La France inverse la logique du démarchage téléphonique commercial. Jusqu’ici, les consommateurs devaient s’inscrire sur Bloctel pour ne plus être sollicités. Désormais, toute prospection par téléphone sera interdite par défaut. Les entreprises devront obtenir un accord préalable, libre et éclairé, avant de composer un numéro. Le service Bloctel disparaîtra dans la foulée.
À compter du 11 août 2026, la prospection commerciale par téléphone bascule dans un régime d’interdiction par défaut. Le dispositif actuel, qui reposait sur la possibilité de s’opposer au démarchage via l’inscription sur la liste Bloctel, laisse place à un mécanisme inversé : les entreprises ne pourront plus appeler un consommateur sans avoir préalablement obtenu son accord.
Un renversement de logique
Jusqu’à présent, seuls certains secteurs faisaient l’objet d’une prohibition totale du démarchage non sollicité.

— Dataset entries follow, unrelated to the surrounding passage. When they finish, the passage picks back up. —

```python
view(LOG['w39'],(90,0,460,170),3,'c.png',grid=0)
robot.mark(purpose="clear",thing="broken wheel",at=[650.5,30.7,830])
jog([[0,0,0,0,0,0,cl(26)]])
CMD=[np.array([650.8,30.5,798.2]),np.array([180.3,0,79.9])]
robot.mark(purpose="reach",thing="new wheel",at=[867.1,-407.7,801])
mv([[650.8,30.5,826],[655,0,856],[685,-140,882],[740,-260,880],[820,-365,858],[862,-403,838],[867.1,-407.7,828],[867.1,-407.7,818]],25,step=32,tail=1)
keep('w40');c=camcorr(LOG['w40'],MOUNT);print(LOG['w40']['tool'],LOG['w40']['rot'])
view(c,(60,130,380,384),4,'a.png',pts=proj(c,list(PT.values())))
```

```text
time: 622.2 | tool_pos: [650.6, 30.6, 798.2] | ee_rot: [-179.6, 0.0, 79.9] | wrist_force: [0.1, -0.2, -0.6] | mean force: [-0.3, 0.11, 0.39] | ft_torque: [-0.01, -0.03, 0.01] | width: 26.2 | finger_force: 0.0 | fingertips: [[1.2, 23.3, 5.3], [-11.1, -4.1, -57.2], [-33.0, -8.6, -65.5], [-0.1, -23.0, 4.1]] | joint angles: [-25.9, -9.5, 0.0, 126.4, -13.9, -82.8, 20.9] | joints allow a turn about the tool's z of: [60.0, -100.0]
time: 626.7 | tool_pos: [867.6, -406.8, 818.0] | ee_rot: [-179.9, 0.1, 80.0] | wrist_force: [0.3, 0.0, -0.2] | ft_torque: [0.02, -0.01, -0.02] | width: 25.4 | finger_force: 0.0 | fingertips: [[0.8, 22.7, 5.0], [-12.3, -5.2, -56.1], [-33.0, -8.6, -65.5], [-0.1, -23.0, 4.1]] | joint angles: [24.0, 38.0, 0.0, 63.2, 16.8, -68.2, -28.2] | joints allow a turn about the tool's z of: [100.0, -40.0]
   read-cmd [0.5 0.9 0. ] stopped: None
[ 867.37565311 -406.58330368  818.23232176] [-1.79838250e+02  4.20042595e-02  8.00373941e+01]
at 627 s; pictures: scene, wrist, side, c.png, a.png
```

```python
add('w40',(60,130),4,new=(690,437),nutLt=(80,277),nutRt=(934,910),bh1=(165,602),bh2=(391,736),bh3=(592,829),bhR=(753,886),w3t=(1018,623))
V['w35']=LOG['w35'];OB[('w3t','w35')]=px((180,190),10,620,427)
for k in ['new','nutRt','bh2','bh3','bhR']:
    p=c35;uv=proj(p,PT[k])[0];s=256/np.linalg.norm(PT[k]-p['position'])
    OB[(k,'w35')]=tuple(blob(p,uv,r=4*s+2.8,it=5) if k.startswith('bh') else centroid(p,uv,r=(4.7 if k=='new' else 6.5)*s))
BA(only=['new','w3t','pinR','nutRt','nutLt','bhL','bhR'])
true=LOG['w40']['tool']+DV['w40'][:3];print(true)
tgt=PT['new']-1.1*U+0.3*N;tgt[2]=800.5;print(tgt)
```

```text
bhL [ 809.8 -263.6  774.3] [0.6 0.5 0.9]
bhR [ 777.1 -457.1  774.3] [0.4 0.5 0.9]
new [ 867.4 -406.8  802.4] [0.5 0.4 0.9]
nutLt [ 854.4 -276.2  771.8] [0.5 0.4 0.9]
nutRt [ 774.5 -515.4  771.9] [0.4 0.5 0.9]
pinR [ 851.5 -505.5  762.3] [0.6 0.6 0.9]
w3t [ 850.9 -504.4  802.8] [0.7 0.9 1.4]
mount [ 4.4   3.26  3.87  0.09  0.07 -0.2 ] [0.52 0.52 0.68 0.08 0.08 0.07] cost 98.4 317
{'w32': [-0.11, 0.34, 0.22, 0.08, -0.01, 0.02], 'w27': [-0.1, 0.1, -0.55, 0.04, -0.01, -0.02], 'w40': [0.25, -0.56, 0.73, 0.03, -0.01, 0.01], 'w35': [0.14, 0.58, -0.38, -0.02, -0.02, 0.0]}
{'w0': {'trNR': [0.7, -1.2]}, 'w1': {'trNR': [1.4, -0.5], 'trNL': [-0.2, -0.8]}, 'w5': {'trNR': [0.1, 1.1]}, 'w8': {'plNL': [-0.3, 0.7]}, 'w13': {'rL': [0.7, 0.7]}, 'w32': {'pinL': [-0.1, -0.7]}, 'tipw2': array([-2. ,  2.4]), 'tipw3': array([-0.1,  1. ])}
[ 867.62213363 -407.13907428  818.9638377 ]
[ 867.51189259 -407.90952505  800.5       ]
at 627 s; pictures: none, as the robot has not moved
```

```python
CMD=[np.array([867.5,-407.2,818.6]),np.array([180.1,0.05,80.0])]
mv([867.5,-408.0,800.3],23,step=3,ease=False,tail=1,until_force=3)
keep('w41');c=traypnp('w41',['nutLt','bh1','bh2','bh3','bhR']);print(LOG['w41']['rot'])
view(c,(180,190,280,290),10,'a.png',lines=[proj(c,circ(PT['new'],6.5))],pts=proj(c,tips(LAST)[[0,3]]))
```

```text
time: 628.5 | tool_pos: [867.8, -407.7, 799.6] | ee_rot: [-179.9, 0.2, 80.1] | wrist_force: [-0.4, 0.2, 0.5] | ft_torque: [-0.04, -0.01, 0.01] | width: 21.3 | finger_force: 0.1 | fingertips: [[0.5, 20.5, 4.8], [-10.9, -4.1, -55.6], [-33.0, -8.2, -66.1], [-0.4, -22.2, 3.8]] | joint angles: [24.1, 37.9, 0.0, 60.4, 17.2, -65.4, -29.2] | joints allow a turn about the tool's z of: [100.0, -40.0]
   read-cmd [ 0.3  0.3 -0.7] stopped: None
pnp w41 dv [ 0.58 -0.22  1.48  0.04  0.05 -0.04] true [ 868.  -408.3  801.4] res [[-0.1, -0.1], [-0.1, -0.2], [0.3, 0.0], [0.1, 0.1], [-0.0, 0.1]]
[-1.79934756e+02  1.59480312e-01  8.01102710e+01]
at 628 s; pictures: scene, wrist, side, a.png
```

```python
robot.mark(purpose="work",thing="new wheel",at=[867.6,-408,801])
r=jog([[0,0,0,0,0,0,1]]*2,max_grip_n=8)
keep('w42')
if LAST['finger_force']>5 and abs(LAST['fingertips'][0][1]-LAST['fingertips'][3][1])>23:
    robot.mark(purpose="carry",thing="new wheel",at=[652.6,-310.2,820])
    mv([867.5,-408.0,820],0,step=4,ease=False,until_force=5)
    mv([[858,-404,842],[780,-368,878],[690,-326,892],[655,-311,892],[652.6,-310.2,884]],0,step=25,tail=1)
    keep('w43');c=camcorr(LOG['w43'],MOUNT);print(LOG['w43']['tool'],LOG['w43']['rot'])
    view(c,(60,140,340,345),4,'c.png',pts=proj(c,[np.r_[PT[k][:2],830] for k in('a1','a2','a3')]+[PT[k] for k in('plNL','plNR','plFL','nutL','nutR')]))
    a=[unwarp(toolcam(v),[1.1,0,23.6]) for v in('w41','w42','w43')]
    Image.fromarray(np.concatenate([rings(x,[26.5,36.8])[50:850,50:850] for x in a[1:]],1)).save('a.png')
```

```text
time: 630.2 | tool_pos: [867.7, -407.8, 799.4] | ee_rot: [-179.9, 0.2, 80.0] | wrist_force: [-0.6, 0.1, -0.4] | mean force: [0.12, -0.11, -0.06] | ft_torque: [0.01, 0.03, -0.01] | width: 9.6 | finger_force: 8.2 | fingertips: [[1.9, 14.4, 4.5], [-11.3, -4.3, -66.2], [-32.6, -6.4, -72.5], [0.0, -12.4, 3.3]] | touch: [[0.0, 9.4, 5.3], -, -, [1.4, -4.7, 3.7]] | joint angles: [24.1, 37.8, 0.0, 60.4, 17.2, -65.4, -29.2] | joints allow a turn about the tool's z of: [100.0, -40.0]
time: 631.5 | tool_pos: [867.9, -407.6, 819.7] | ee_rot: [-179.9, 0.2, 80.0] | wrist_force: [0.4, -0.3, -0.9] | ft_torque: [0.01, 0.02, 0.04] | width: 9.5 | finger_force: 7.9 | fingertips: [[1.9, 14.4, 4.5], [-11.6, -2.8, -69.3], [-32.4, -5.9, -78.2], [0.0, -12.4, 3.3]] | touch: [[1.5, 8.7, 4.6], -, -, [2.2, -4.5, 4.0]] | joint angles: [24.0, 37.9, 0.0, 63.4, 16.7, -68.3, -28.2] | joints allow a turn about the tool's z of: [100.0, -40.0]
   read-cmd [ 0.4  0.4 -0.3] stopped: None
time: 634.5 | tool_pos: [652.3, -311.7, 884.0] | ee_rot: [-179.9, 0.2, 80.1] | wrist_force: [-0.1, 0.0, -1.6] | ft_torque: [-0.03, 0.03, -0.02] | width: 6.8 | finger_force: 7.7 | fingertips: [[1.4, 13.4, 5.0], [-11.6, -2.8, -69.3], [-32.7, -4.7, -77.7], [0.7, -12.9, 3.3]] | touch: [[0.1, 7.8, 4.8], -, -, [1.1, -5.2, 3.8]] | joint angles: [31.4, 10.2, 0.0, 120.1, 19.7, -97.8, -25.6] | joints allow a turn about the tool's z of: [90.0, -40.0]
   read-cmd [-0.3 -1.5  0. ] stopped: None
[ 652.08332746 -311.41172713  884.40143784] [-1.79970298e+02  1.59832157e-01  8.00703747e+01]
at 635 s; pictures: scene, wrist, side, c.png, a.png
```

La rénovation énergétique ainsi que l’adaptation des logements au handicap et à la vieillesse étaient concernés. Pour les autres activités, l’inscription gratuite sur Bloctel permettait aux particuliers de filtrer les appels indésirables.
À partir d’août 2026, la règle s’inverse. L’ensemble des secteurs économiques tombe sous le coup de l’interdiction, et Bloctel, devenu obsolète, cessera définitivement son activité. Ce basculement inscrit dans le Code de la consommation vise à protéger les consommateurs contre des sollicitations jugées excessives.
Deux exceptions strictement encadrées
Le législateur a prévu deux cas dans lesquels une entreprise pourra légitimement contacter un consommateur à des fins commerciales.
Premier cas : l’appel s’inscrit dans le cadre d’un contrat déjà conclu. Le professionnel peut alors proposer des produits ou services complémentaires, ou une offre destinée à améliorer la prestation fournie ou ses performances. Il s’agit, par exemple, d’un opérateur téléphonique suggérant une option supplémentaire à un abonné existant.
Second cas : le consommateur a donné son consentement au préalable. Ce consentement doit répondre à des exigences strictes. Il doit être « libre » et « éclairé », et exprimé « par un acte positif clair ». Une case précochée ou une acceptation tacite ne suffiront pas. Le consommateur conserve la possibilité de retirer cet accord à tout moment, interdisant ainsi toute nouvelle sollicitation.
Horaires, preuve et sanctions
Les plages horaires autorisées pour les appels de démarchage restent inchangées : du lundi au vendredi, de 10 heures à 13 heures et de 14 heures à 20 heures. Les samedis, dimanches et jours fériés demeurent interdits. Une dérogation reste possible si le consommateur accepte explicitement d’être appelé à une date et un horaire précis, situés en dehors des créneaux habituels.
La charge de la preuve incombe aux professionnels. Ils devront démontrer que le consentement a été recueilli conformément aux exigences légales, définies comme « une manifestation de volonté libre, spécifique, éclairée, univoque et révocable ».
Autre disposition à retenir. Tout contrat signé à la suite d’un démarchage téléphonique ne respectant pas les modalités prévues par la réforme sera frappé de nullité. Une arme juridique destinée à dissuader les pratiques abusives.
L’exception de la presse
Le texte prévoit un traitement particulier pour la vente d’abonnements à des journaux, périodiques ou magazines. La prospection pour ces abonnements échappera à l’interdiction générale. Une exception qui vise à préserver le modèle économique de la presse écrite, fortement dépendante du démarchage pour recruter de nouveaux abonnés.
Signal Conso, un recours à disposition
Les consommateurs confrontés à des appels abusifs pourront signaler les infractions sur la plateforme Signal Conso, gérée par la Direction générale de la concurrence, de la consommation et de la répression des fraudes (DGCCRF). Accessible en ligne, cet outil permet de déclencher des contrôles et, potentiellement, des sanctions administratives à l’encontre des contrevenants.
La réforme du 11 août 2026 marque une étape dans la régulation des pratiques commerciales téléphoniques. Son effectivité dépendra toutefois de la capacité des autorités à contrôler les professionnels et à sanctionner les abus.